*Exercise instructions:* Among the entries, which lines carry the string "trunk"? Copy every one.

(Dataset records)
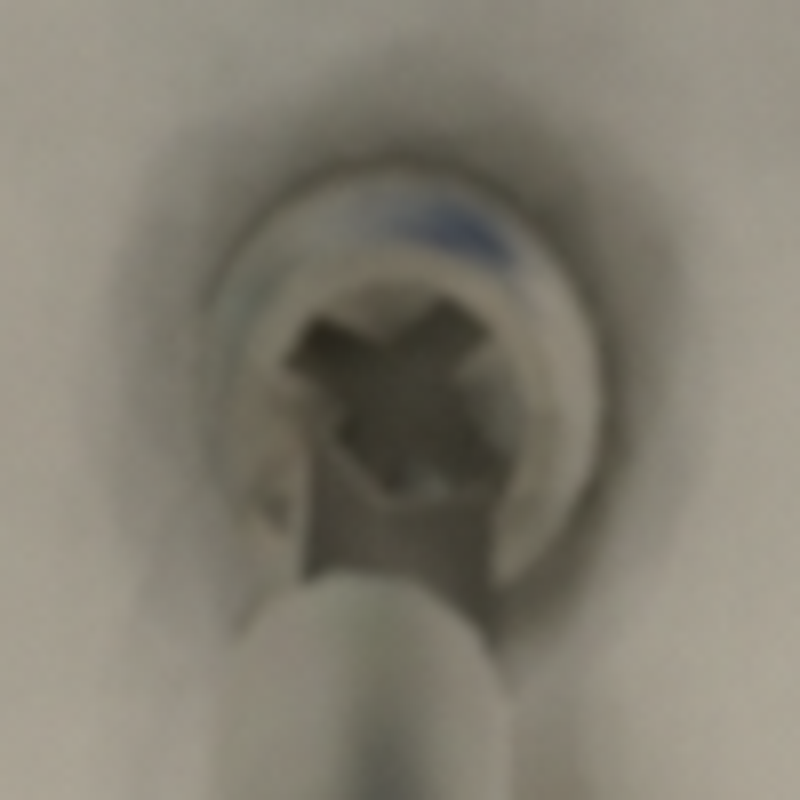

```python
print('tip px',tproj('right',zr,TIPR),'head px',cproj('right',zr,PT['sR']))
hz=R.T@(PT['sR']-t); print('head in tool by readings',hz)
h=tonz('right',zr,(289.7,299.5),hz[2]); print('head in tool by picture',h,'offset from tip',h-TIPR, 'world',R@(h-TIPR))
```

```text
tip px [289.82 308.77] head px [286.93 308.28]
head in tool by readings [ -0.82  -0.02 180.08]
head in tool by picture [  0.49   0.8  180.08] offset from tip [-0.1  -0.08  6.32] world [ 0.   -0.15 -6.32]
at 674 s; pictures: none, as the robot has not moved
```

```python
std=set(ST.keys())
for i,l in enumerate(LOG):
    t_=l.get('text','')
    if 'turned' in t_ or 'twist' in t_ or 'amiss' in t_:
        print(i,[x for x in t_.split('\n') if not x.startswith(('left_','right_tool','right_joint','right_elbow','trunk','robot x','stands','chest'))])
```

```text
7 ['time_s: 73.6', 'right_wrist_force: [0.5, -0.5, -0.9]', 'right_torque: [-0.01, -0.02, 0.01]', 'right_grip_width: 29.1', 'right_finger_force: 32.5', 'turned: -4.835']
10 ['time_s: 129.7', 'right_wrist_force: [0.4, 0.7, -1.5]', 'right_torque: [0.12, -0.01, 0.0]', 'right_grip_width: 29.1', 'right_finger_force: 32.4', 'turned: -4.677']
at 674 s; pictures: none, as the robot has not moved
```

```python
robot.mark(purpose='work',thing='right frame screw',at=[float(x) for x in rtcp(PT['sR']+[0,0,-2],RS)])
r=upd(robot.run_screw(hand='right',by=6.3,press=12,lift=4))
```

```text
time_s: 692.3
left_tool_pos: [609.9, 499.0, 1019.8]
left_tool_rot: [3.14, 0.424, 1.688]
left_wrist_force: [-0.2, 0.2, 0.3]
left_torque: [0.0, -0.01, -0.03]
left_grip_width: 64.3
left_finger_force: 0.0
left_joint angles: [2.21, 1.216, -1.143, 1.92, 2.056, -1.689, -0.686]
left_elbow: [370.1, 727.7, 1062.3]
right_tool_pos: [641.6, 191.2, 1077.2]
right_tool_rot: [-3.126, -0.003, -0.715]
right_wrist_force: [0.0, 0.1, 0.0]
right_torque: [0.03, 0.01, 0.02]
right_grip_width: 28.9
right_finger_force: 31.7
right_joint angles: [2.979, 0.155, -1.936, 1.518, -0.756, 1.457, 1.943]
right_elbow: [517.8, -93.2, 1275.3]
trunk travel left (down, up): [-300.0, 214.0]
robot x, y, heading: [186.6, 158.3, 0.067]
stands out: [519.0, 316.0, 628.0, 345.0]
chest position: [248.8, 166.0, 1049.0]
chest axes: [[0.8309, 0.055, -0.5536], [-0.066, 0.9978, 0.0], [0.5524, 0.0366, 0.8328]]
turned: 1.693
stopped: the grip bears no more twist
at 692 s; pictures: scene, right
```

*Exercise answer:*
        print(i,[x for x in t_.split('\n') if not x.startswith(('left_','right_tool','right_joint','right_elbow','trunk','robot x','stands','chest'))])
trunk travel left (down, up): [-300.0, 214.0]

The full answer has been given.